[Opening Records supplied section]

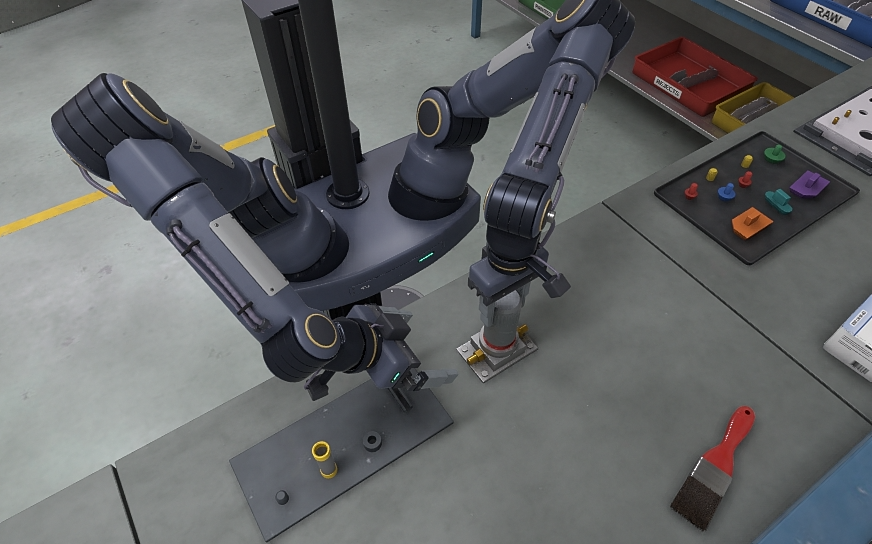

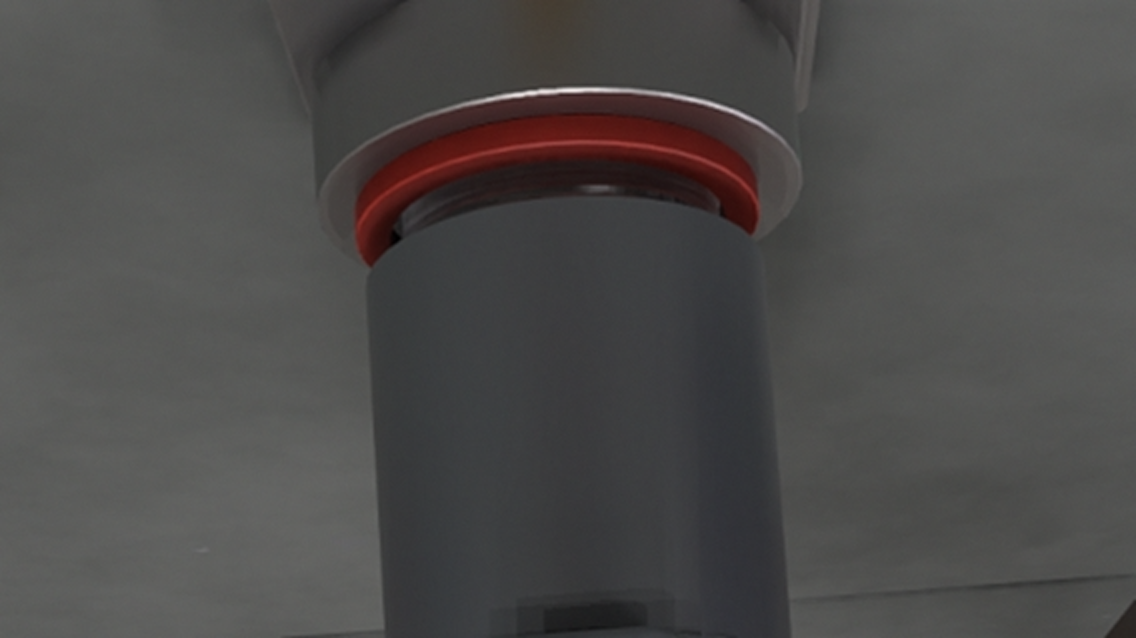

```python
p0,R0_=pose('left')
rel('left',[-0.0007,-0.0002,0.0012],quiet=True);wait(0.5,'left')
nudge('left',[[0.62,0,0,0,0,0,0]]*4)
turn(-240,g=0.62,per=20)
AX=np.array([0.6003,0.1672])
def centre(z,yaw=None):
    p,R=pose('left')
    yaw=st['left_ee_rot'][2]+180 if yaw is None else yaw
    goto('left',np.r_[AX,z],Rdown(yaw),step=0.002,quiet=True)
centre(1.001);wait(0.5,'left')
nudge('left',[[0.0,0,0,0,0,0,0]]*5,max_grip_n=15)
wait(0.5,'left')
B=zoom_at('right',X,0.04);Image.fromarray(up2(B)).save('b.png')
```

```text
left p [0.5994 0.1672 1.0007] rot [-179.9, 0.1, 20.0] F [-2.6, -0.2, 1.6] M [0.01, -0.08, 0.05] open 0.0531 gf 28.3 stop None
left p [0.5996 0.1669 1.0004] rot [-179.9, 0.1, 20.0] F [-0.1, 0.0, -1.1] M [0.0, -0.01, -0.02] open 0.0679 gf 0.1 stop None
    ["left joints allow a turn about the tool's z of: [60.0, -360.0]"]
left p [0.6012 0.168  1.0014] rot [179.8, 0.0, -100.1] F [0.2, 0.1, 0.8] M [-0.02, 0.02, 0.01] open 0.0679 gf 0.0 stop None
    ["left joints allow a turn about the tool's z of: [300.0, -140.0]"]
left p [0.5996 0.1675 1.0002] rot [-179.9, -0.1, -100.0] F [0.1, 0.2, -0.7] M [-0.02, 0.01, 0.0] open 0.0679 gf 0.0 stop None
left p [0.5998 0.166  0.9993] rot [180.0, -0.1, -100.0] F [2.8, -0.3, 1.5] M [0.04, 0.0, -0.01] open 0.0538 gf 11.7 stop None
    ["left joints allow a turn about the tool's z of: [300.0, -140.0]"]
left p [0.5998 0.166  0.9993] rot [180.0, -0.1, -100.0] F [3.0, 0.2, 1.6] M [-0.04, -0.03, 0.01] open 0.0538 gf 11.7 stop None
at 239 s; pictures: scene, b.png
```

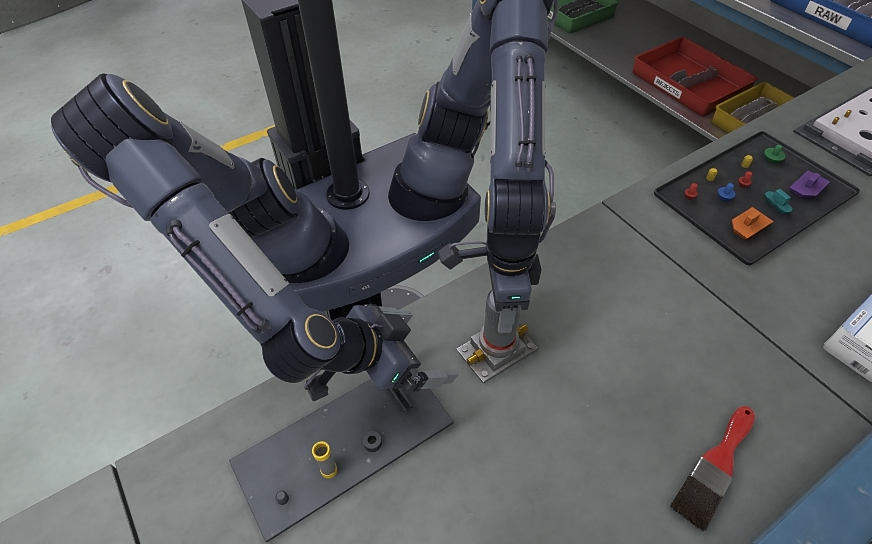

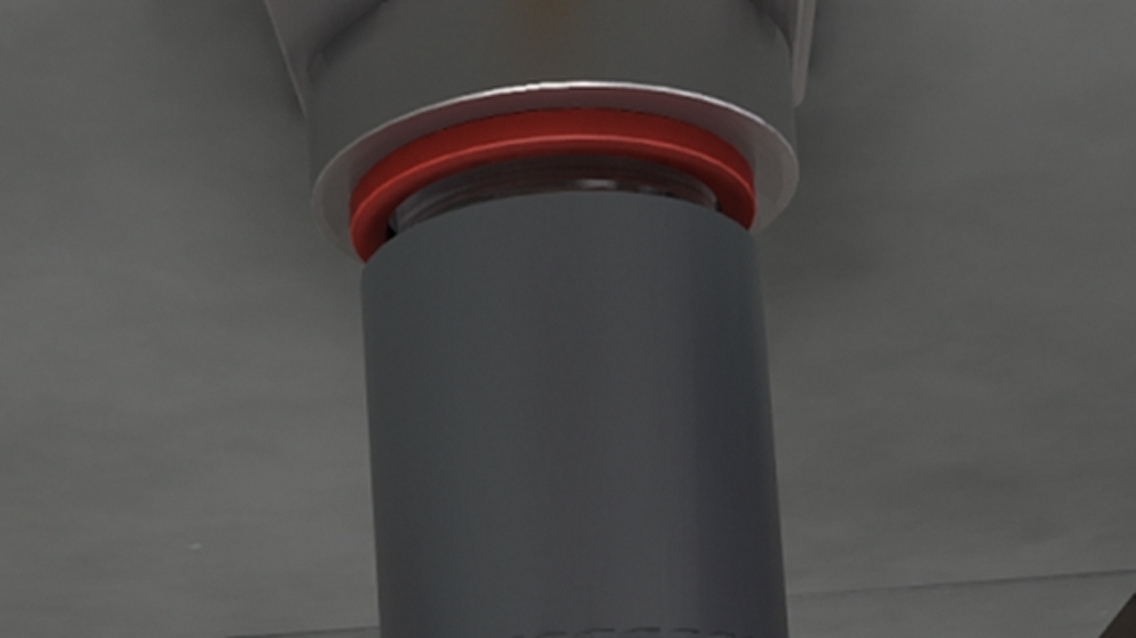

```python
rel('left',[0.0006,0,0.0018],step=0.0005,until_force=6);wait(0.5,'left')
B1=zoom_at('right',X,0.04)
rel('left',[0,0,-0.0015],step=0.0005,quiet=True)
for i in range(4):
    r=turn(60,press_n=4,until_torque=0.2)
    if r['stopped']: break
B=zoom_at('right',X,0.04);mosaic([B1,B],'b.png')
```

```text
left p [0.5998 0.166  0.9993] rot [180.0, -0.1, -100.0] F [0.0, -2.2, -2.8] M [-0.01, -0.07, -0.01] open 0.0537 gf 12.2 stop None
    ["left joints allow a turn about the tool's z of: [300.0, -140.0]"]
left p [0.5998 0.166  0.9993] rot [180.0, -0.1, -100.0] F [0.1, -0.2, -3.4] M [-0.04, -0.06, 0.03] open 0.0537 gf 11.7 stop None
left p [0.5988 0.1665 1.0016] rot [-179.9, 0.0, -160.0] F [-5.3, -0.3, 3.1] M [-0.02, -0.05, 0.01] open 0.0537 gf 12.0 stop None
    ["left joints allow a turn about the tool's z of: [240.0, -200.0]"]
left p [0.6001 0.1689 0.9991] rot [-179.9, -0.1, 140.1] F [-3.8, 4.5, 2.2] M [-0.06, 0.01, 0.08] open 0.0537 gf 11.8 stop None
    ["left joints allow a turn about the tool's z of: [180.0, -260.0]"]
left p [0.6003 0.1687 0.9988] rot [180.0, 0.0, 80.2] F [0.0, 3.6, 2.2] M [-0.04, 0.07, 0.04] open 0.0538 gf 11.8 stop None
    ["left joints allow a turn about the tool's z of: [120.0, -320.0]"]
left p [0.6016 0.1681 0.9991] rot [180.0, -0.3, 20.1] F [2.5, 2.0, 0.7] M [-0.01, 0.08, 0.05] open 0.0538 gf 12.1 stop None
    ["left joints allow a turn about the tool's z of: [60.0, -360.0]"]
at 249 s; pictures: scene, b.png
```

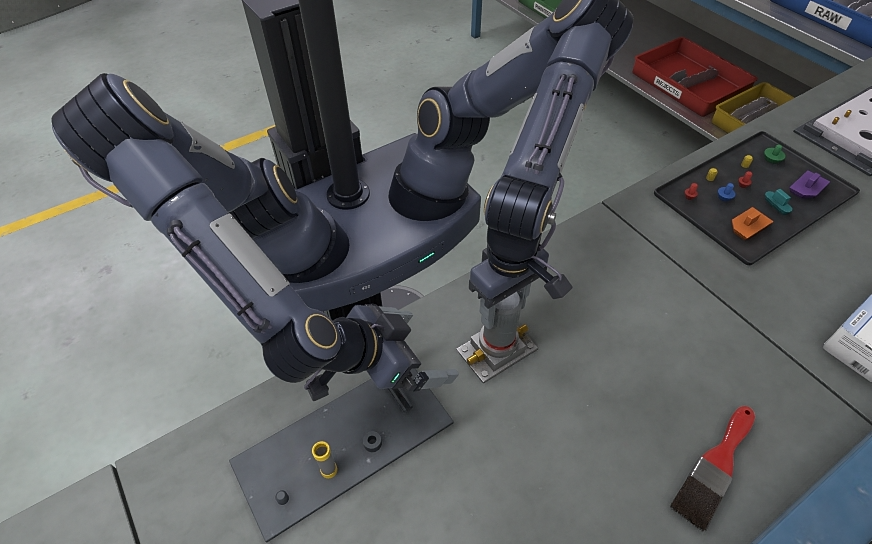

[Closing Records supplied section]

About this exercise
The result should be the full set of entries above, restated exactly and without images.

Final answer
```python
p0,R0_=pose('left')
rel('left',[-0.0007,-0.0002,0.0012],quiet=True);wait(0.5,'left')
nudge('left',[[0.62,0,0,0,0,0,0]]*4)
turn(-240,g=0.62,per=20)
AX=np.array([0.6003,0.1672])
def centre(z,yaw=None):
    p,R=pose('left')
    yaw=st['left_ee_rot'][2]+180 if yaw is None else yaw
    goto('left',np.r_[AX,z],Rdown(yaw),step=0.002,quiet=True)
centre(1.001);wait(0.5,'left')
nudge('left',[[0.0,0,0,0,0,0,0]]*5,max_grip_n=15)
wait(0.5,'left')
B=zoom_at('right',X,0.04);Image.fromarray(up2(B)).save('b.png')
```

```text
left p [0.5994 0.1672 1.0007] rot [-179.9, 0.1, 20.0] F [-2.6, -0.2, 1.6] M [0.01, -0.08, 0.05] open 0.0531 gf 28.3 stop None
left p [0.5996 0.1669 1.0004] rot [-179.9, 0.1, 20.0] F [-0.1, 0.0, -1.1] M [0.0, -0.01, -0.02] open 0.0679 gf 0.1 stop None
    ["left joints allow a turn about the tool's z of: [60.0, -360.0]"]
left p [0.6012 0.168  1.0014] rot [179.8, 0.0, -100.1] F [0.2, 0.1, 0.8] M [-0.02, 0.02, 0.01] open 0.0679 gf 0.0 stop None
    ["left joints allow a turn about the tool's z of: [300.0, -140.0]"]
left p [0.5996 0.1675 1.0002] rot [-179.9, -0.1, -100.0] F [0.1, 0.2, -0.7] M [-0.02, 0.01, 0.0] open 0.0679 gf 0.0 stop None
left p [0.5998 0.166  0.9993] rot [180.0, -0.1, -100.0] F [2.8, -0.3, 1.5] M [0.04, 0.0, -0.01] open 0.0538 gf 11.7 stop None
    ["left joints allow a turn about the tool's z of: [300.0, -140.0]"]
left p [0.5998 0.166  0.9993] rot [180.0, -0.1, -100.0] F [3.0, 0.2, 1.6] M [-0.04, -0.03, 0.01] open 0.0538 gf 11.7 stop None
at 239 s; pictures: scene, b.png
```



```python
rel('left',[0.0006,0,0.0018],step=0.0005,until_force=6);wait(0.5,'left')
B1=zoom_at('right',X,0.04)
rel('left',[0,0,-0.0015],step=0.0005,quiet=True)
for i in range(4):
    r=turn(60,press_n=4,until_torque=0.2)
    if r['stopped']: break
B=zoom_at('right',X,0.04);mosaic([B1,B],'b.png')
```

```text
left p [0.5998 0.166  0.9993] rot [180.0, -0.1, -100.0] F [0.0, -2.2, -2.8] M [-0.01, -0.07, -0.01] open 0.0537 gf 12.2 stop None
    ["left joints allow a turn about the tool's z of: [300.0, -140.0]"]
left p [0.5998 0.166  0.9993] rot [180.0, -0.1, -100.0] F [0.1, -0.2, -3.4] M [-0.04, -0.06, 0.03] open 0.0537 gf 11.7 stop None
left p [0.5988 0.1665 1.0016] rot [-179.9, 0.0, -160.0] F [-5.3, -0.3, 3.1] M [-0.02, -0.05, 0.01] open 0.0537 gf 12.0 stop None
    ["left joints allow a turn about the tool's z of: [240.0, -200.0]"]
left p [0.6001 0.1689 0.9991] rot [-179.9, -0.1, 140.1] F [-3.8, 4.5, 2.2] M [-0.06, 0.01, 0.08] open 0.0537 gf 11.8 stop None
    ["left joints allow a turn about the tool's z of: [180.0, -260.0]"]
left p [0.6003 0.1687 0.9988] rot [180.0, 0.0, 80.2] F [0.0, 3.6, 2.2] M [-0.04, 0.07, 0.04] open 0.0538 gf 11.8 stop None
    ["left joints allow a turn about the tool's z of: [120.0, -320.0]"]
left p [0.6016 0.1681 0.9991] rot [180.0, -0.3, 20.1] F [2.5, 2.0, 0.7] M [-0.01, 0.08, 0.05] open 0.0538 gf 12.1 stop None
    ["left joints allow a turn about the tool's z of: [60.0, -360.0]"]
at 249 s; pictures: scene, b.png
```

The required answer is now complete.